Meeting after meeting after meeting, no matter if it is face-to-face or online, will eventually lead to brain fuzz. Someone’s talking, but you have no idea what they’re saying. The same danger lurks in conducting eye examination after eye examination, 20 to 30 times a day. You can almost hear yourself hitting a wall.

This kind of short-term burnout is preventable. Just a few minutes can make a world of difference. Nobody has an endless attention span. There is a measurable limit to how long people can listen and when that limit is reached your brain will zone out whether or not you’ve given it permission.

Think you don’t have time to take a break? I suggest you don’t have time not to take a break. The longer you go without one, the more depleted your capacity becomes to understand and/or make good decisions. The danger is proactive interference. Things that were in your head earlier are coming back to mind. Whatever you were thinking about five minutes ago will interfere with what you’re doing now. You can’t stop thinking about something while doing the next thing. Taking breaks can reduce that. A two-minute psychological buffer zone, a quick but powerful mental reset to give yourself before moving from one thing to the next.

But aren’t interruptions the enemy of productivity?
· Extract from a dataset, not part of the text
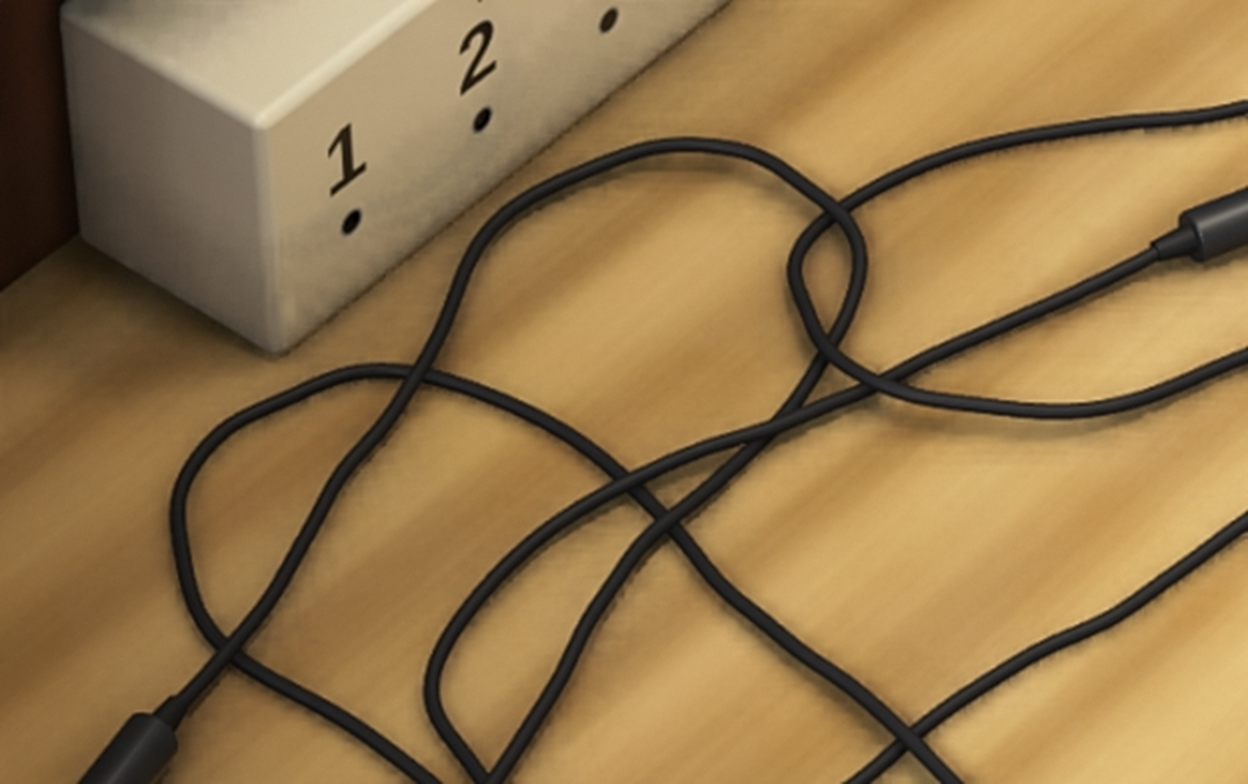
Not if they are between tasks, as opposed to within them. Interruptions between tasks are vital to overall functioning. Taking a break, even a quick one, right before a meeting or an eye examination can make it much more productive. The key is to use those interruptions wisely — and that’s just not something you can do by spending two minutes scrolling Facebook. Move away from your computer. Stand up. Get a glass of water.
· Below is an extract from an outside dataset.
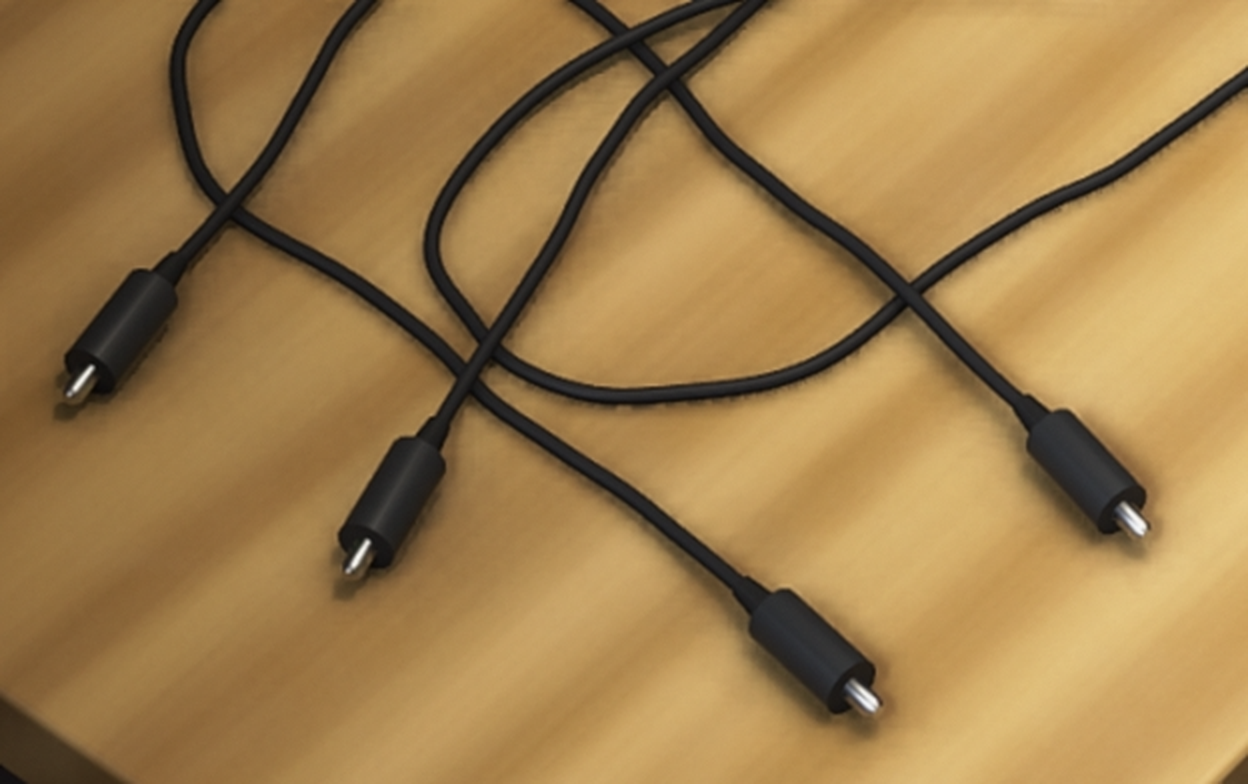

If physical exercise is your thing do some star jumps or stretches. If not, try wakeful resting. Spend the two minutes sitting quietly, not reading or listening to anything, and just let your mind relax and empty. Even better if you can do it outside, or at least in front of a window. Being in nature has a huge impact on resetting the cognitive system and restoring attentional resources. Even looking at pictures of nature while you take a break is helpful.

However you choose to spend your two minutes, don’t lose them. What may seem at first like just one more thing to fit into your schedule can actually make whole days and weeks run more smoothly. You and your patients will benefit.